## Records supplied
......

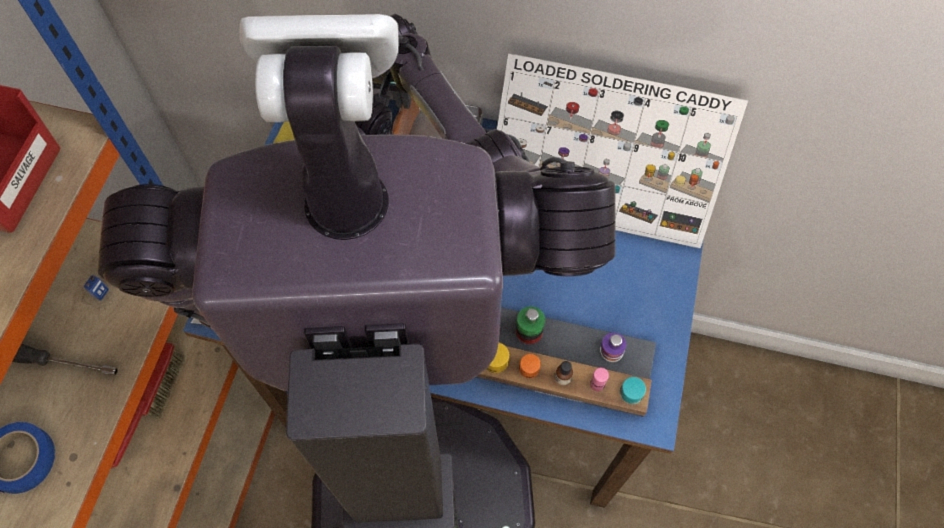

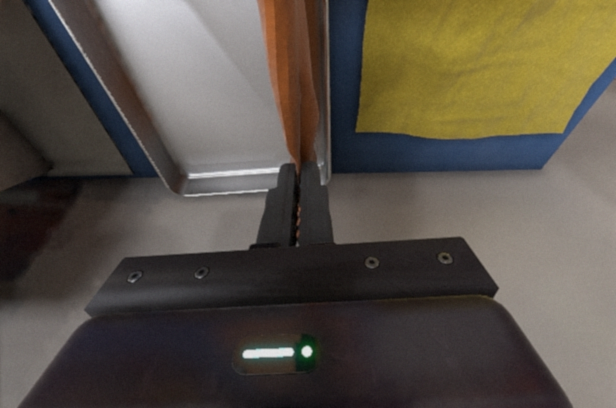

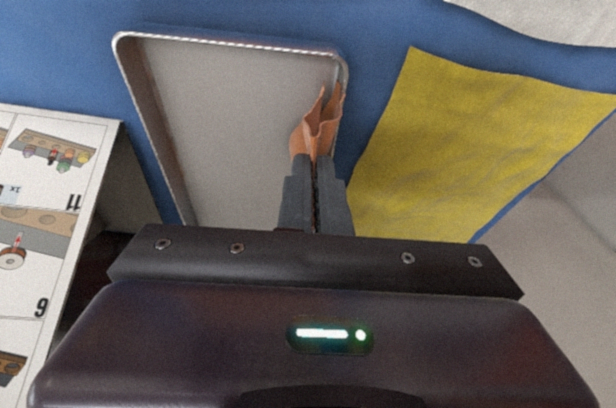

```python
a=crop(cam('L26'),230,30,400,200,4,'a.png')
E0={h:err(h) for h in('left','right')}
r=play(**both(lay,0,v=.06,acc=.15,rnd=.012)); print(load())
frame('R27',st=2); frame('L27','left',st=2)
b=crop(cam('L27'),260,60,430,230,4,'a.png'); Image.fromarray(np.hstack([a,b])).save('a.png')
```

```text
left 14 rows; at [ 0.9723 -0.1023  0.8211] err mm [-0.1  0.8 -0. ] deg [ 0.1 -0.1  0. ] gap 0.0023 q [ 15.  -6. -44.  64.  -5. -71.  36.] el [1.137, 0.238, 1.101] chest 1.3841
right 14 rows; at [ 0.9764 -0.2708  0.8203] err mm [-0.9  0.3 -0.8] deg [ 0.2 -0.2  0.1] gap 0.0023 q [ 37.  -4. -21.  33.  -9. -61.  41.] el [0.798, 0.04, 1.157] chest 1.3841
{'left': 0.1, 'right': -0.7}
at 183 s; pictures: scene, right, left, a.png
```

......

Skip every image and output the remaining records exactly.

```python
a=crop(cam('L26'),230,30,400,200,4,'a.png')
E0={h:err(h) for h in('left','right')}
r=play(**both(lay,0,v=.06,acc=.15,rnd=.012)); print(load())
frame('R27',st=2); frame('L27','left',st=2)
b=crop(cam('L27'),260,60,430,230,4,'a.png'); Image.fromarray(np.hstack([a,b])).save('a.png')
```

```text
left 14 rows; at [ 0.9723 -0.1023  0.8211] err mm [-0.1  0.8 -0. ] deg [ 0.1 -0.1  0. ] gap 0.0023 q [ 15.  -6. -44.  64.  -5. -71.  36.] el [1.137, 0.238, 1.101] chest 1.3841
right 14 rows; at [ 0.9764 -0.2708  0.8203] err mm [-0.9  0.3 -0.8] deg [ 0.2 -0.2  0.1] gap 0.0023 q [ 37.  -4. -21.  33.  -9. -61.  41.] el [0.798, 0.04, 1.157] chest 1.3841
{'left': 0.1, 'right': -0.7}
at 183 s; pictures: scene, right, left, a.png
```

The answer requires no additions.